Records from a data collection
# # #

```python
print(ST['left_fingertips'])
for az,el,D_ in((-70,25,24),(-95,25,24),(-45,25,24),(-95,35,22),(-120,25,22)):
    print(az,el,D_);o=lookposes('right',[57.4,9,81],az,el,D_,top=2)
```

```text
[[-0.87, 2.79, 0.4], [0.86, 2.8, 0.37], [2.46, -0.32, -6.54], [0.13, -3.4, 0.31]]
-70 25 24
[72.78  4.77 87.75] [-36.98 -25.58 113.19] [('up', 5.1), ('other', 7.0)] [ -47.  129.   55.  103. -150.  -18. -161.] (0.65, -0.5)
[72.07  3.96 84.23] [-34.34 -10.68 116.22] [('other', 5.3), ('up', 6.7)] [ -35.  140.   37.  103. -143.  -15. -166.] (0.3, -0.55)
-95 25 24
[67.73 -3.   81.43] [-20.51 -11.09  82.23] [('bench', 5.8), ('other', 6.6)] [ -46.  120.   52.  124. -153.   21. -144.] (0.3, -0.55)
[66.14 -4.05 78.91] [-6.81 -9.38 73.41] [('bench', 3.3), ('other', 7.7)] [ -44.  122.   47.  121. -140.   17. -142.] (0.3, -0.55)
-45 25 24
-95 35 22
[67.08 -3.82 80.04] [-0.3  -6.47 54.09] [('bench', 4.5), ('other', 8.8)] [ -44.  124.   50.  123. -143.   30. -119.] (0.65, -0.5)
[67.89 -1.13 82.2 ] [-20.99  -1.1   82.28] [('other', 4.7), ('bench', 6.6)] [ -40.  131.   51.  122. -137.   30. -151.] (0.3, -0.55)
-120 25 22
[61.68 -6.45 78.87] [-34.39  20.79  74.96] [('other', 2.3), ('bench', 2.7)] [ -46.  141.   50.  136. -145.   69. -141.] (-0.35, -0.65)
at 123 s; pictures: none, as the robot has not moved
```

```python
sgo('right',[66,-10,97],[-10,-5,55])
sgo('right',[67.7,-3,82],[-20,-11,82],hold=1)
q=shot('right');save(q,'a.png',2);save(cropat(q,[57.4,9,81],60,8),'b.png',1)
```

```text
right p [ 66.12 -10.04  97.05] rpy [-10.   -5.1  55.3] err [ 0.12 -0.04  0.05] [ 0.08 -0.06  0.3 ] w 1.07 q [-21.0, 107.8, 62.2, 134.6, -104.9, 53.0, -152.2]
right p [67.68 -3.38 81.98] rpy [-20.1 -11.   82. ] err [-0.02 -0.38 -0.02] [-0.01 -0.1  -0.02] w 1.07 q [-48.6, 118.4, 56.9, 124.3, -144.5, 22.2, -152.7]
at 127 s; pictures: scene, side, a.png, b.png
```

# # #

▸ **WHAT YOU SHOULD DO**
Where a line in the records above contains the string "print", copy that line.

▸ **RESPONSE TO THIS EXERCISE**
print(ST['left_fingertips'])
    print(az,el,D_);o=lookposes('right',[57.4,9,81],az,el,D_,top=2)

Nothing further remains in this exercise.